A high performance hearing aid system with fully programmable ultra low power DSP

This paper presents the design of fully programmable digital signal processor for the hearing aid system and optimized implementation of digital hearing aid algorithms. The average performance of the developed processor is measured by performing Fast Fourier Transform (FFT) algorithm. The proposed applications such as variable multiband loudness compensation algorithm with wide dynamic range compression and sub-band based adaptive feedback cancellation algorithm are optimized for real-time processing by exploiting the data and instruction parallelism of the developed processor. The results show that the computational ability and power consumption of the developed processor are suitable to use for the hearing aid system. The optimization achieves that the computational time to perform the full applications on the processor takes only under 40% of the constraint for real-time processing.

Acoustic distance rendering for the application of internet-based mobile virtual reality games

In this paper, we propose a low-complexity acoustic distance rendering (ADR) algorithm useful for the internet-based mobile virtual reality (VR) game. The proposed algorithm approximates the binaural distance variation function (DVF) in [3] which transforms the far-field HRTFs to near-field ones. Near-filed effects due to the distance-and frequency-dependent inter-aural level difference (ILD) and head shadowing are simplified using a distance ratio and a first order IIR filter. Subjective and objective test results show that the spectral distortion (SD) caused by the approximation is under 0.5dB and the proposed algorithm is perceptually equivalent to the DVF-based distance rendering.

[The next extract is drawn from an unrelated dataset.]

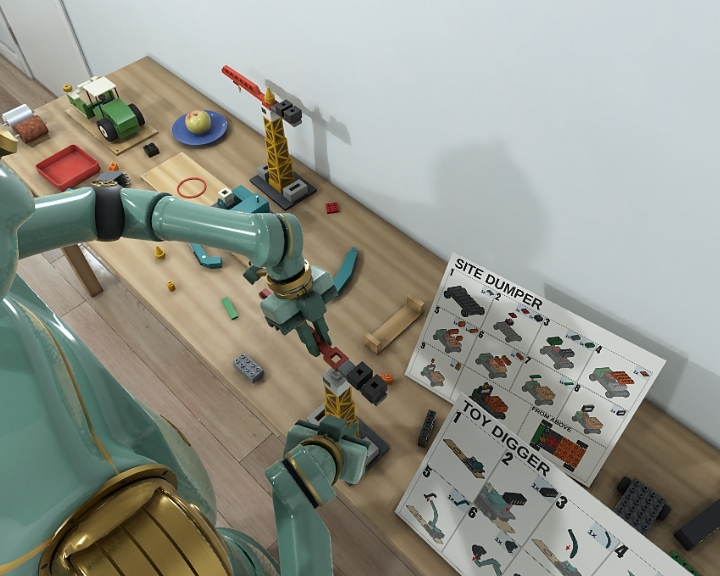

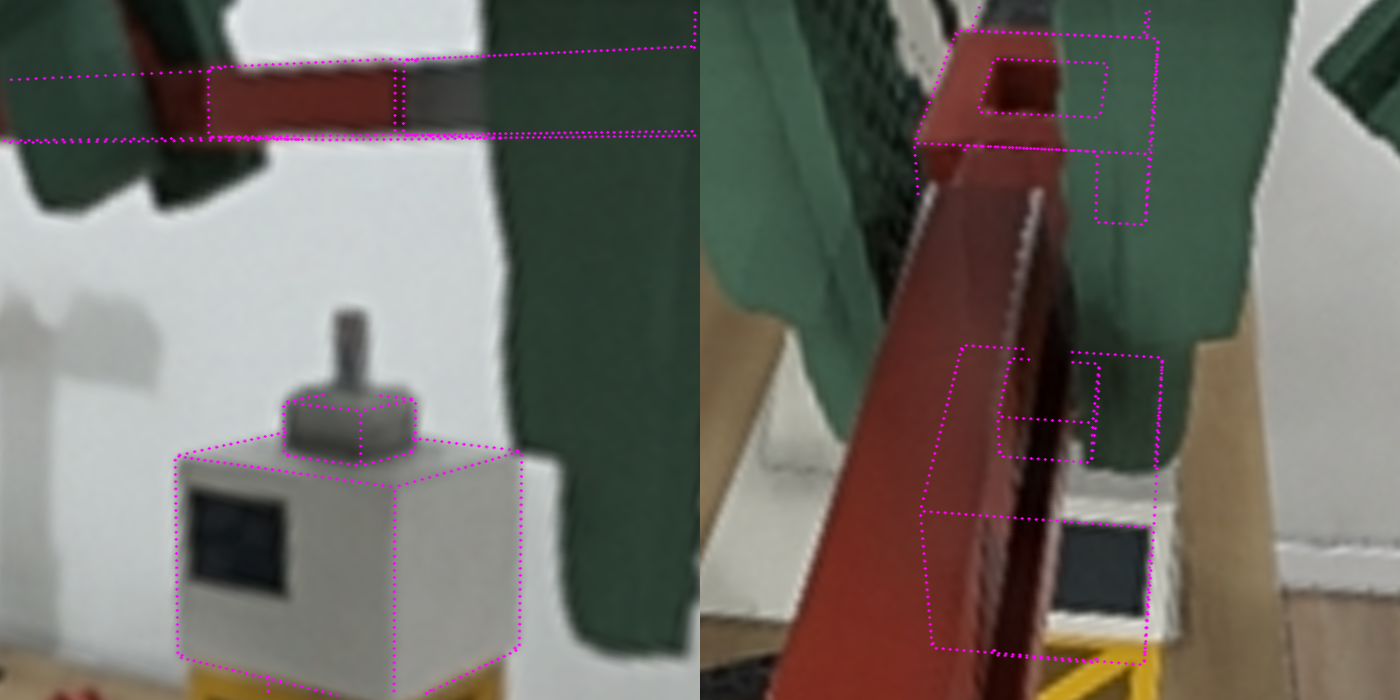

Robust Primary-ambient Signal Decomposition Method using Principal Component Analysis with Phase Alignment

The primary and ambient signal decomposition of a stereo sound is a key step to the stereo upmix. The principal component analysis (PCA) is one of the most widely used methods of primary-ambient signal decomposition. However, previous PCA-based decomposition algorithms assume that stereo sound sources are only amplitude-panned without any consideration of phase difference. So it occurs some performance degradation in case of live recorded stereo sound. In this paper, we propose a new PCA-based stereo decomposition algorithm that can consider the phase difference between the channel signals. The proposed algorithm overcomes limitation of conventional signal model using PCA with phase alignment. The phase alignment is realized by using inter-channel phase difference (IPD) which is widely used in parametric stereo coding. Moreover, Enhanced Modified PCA(EMPCA) is combined to solve the problem of conventional PCA caused by Primary to Ambient energy Ratio(PAR) and panning angle dependency. The simulation results are presented to show the improvements of the proposed algorithm.

Real-time binaural noise reduction in diffuse noise field

In this paper, we present a real-time noise reduction algorithm for binaural sound devices operating in diffuse noise fields. The diffuse noise PSD is estimated in a form of the minimum eigenvalue of the (2×2) input covariance matrix. To solve the under-estimation problem at low-frequencies, a compensation scheme is used. Also, to alleviate spectral bias due to smoothing, the estimated noise PSD is scaled by a smoothing factor. The proposed algorithm was implemented in real-time using a 16-bit programmable DSP core. Real-time implementation indicates that the algorithm requires less than 4MHz clock, so that it is suitable for wearable sound devices such as binaural hearing aids and headphones with noise reduction features.